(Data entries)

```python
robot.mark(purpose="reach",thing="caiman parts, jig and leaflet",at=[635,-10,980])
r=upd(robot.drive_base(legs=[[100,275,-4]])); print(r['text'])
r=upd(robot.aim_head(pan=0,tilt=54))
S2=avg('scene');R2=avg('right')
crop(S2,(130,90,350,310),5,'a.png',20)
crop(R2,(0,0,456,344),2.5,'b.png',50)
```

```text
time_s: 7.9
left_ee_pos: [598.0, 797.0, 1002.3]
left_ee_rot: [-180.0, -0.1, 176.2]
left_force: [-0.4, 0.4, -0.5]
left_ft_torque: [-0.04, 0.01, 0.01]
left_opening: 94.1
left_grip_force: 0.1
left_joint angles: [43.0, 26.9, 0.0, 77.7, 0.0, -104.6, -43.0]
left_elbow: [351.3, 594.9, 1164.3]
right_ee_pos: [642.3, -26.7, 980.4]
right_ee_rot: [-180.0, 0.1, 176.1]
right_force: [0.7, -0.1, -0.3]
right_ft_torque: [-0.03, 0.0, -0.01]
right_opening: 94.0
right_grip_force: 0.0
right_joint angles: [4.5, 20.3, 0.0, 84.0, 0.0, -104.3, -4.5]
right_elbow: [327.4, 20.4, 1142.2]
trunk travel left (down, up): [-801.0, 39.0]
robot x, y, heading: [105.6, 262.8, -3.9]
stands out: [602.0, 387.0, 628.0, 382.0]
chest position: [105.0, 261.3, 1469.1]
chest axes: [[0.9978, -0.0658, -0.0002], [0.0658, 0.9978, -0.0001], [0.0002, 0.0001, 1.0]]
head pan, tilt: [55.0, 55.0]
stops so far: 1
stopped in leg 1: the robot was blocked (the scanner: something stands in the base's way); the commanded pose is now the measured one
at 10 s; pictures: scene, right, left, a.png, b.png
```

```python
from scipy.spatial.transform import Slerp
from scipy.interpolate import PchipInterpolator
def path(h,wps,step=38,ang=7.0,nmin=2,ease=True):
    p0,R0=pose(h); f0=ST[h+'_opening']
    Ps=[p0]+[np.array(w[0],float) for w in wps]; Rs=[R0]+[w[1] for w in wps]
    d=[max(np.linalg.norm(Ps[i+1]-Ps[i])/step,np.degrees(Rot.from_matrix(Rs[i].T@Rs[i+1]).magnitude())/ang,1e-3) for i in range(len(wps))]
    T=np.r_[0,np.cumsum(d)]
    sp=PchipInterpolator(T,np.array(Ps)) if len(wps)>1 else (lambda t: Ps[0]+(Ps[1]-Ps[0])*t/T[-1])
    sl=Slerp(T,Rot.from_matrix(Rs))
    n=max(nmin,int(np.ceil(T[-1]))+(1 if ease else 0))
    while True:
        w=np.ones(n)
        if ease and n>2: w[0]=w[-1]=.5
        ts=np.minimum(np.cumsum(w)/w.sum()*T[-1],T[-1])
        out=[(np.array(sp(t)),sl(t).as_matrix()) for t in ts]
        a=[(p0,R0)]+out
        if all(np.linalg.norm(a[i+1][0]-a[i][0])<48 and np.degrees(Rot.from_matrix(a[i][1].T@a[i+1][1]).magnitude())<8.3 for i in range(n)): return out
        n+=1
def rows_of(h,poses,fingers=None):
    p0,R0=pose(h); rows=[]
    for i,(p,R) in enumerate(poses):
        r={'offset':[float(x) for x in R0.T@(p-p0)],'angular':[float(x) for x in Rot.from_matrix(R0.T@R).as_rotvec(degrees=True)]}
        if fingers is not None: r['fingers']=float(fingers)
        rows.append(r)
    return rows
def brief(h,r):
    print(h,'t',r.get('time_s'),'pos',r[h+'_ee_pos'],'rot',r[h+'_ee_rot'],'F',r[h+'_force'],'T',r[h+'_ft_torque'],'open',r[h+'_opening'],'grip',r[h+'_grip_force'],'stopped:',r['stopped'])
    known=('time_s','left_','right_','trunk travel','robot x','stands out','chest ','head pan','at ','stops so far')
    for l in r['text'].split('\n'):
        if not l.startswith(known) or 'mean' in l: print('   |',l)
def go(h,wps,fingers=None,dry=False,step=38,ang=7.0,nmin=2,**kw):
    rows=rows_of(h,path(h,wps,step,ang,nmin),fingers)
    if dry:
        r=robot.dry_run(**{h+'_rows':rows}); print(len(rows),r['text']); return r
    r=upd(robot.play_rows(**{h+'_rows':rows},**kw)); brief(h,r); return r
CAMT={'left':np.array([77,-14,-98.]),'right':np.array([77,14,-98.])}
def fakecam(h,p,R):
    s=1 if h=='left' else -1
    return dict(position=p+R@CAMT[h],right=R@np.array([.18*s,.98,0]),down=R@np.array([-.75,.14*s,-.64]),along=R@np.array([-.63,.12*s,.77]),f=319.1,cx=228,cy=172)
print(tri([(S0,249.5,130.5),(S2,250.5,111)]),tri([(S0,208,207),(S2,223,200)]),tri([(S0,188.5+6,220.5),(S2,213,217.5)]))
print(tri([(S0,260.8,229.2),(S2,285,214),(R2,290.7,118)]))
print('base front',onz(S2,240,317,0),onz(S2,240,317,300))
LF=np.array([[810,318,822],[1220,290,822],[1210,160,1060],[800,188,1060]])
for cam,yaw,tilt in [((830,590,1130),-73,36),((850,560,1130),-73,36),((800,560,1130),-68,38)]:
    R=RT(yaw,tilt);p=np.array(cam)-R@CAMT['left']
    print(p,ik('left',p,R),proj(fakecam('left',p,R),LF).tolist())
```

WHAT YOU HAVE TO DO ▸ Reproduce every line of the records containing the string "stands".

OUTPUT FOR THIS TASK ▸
stands out: [602.0, 387.0, 628.0, 382.0]
stopped in leg 1: the robot was blocked (the scanner: something stands in the base's way); the commanded pose is now the measured one
    known=('time_s','left_','right_','trunk travel','robot x','stands out','chest ','head pan','at ','stops so far')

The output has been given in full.